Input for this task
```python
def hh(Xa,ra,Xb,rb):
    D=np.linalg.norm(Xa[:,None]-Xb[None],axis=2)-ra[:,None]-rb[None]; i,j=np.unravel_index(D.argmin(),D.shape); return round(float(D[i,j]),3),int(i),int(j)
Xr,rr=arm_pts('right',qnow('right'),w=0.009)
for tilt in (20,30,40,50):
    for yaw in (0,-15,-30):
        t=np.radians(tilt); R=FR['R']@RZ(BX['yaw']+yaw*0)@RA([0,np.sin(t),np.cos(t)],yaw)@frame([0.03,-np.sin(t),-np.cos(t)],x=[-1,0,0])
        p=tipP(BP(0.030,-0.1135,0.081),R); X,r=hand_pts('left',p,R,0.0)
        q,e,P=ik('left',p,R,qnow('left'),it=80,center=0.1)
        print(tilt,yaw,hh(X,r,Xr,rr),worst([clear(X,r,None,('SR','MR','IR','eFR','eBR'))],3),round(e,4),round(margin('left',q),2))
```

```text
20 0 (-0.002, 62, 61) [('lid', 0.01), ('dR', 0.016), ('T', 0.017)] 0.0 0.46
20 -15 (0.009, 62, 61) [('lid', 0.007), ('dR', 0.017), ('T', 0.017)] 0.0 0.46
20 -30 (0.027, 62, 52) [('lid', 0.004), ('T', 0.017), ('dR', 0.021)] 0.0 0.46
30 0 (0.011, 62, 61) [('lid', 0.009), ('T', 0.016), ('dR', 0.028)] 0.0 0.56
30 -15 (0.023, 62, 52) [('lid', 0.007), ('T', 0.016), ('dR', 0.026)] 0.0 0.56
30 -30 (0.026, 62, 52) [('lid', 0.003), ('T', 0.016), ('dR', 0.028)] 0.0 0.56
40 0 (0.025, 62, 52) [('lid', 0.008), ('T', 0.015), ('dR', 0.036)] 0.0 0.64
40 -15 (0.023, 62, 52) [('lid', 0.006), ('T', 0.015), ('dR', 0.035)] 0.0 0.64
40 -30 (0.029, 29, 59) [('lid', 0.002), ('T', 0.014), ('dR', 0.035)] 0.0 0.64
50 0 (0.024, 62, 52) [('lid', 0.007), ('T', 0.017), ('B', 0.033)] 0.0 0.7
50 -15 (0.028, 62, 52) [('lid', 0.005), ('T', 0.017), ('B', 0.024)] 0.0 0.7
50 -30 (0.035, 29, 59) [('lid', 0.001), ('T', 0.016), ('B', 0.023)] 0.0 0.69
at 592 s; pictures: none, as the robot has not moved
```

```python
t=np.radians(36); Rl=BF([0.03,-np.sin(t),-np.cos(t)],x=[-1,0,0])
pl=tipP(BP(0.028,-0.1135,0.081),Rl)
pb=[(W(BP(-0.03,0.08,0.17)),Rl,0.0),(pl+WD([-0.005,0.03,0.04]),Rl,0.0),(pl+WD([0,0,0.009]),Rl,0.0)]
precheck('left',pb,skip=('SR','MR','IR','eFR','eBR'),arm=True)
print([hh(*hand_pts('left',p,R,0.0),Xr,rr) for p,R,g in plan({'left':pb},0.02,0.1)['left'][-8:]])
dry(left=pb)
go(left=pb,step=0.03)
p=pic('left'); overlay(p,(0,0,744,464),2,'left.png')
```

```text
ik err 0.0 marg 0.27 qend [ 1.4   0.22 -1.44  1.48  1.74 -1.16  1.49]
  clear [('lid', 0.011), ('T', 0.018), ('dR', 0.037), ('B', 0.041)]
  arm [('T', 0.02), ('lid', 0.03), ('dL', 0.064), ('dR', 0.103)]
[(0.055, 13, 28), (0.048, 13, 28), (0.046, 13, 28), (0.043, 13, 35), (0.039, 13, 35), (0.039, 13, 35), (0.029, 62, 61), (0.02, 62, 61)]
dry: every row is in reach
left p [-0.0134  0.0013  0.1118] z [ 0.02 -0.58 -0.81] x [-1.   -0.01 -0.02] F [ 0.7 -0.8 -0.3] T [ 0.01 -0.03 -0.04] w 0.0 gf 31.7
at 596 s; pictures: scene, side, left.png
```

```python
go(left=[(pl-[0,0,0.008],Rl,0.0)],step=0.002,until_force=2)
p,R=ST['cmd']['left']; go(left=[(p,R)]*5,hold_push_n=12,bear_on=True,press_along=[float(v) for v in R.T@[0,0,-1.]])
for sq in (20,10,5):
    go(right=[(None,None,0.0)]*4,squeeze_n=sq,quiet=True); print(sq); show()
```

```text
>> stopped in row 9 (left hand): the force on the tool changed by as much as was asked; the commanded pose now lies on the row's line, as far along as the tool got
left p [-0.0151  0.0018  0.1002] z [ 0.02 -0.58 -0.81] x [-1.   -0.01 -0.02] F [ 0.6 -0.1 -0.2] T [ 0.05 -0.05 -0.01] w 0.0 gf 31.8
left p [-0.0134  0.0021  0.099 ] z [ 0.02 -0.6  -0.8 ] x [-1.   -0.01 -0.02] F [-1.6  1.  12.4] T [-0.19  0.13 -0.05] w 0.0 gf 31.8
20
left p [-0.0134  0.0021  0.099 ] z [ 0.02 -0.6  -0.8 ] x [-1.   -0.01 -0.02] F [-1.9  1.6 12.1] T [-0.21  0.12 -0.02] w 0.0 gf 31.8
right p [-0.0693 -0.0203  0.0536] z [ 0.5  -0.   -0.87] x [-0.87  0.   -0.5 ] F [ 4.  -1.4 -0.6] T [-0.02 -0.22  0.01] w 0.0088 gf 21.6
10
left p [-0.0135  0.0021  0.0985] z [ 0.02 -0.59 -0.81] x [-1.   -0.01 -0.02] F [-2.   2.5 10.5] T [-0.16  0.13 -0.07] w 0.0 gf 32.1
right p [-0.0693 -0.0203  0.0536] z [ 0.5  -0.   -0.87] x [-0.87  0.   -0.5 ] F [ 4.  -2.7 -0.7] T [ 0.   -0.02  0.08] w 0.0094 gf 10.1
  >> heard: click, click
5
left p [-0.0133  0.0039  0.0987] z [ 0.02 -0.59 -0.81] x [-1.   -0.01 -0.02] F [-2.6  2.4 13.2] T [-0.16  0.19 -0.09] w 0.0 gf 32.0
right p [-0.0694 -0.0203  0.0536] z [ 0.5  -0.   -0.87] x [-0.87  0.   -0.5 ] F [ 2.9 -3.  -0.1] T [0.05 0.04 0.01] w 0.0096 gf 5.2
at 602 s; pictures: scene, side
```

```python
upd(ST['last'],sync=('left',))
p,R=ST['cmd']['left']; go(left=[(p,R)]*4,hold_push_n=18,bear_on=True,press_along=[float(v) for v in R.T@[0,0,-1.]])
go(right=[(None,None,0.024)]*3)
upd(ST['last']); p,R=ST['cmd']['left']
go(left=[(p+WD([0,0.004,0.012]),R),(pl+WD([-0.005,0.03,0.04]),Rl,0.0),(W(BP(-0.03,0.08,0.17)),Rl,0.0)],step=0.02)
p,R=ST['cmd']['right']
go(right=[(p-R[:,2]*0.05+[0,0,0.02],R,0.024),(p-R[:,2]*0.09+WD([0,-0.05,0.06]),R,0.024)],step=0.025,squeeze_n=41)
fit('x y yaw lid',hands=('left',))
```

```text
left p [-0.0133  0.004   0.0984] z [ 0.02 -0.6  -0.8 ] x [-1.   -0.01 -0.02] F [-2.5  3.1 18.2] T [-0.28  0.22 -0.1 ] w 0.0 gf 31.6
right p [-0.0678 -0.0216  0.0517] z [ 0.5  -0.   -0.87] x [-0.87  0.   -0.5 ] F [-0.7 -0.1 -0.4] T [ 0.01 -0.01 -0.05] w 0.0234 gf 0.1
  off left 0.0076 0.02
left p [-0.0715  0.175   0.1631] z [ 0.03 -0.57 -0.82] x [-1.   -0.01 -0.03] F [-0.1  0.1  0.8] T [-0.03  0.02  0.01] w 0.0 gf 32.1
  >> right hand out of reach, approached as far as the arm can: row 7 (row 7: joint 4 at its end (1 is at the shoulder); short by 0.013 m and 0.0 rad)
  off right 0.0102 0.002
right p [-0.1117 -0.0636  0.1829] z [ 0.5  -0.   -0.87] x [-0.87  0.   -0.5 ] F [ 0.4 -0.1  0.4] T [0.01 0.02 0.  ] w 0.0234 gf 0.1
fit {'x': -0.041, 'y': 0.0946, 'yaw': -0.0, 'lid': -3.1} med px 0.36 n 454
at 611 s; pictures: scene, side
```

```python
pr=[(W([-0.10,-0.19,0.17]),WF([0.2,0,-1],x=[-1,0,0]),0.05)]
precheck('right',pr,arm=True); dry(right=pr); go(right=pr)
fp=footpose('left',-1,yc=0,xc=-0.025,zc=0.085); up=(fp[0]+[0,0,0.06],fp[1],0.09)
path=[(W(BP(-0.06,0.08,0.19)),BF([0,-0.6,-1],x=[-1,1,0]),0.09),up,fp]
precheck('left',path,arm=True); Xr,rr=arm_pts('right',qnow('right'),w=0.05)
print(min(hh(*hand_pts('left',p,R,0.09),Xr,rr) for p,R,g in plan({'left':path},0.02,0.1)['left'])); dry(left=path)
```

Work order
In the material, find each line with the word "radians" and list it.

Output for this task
        t=np.radians(tilt); R=FR['R']@RZ(BX['yaw']+yaw*0)@RA([0,np.sin(t),np.cos(t)],yaw)@frame([0.03,-np.sin(t),-np.cos(t)],x=[-1,0,0])
t=np.radians(36); Rl=BF([0.03,-np.sin(t),-np.cos(t)],x=[-1,0,0])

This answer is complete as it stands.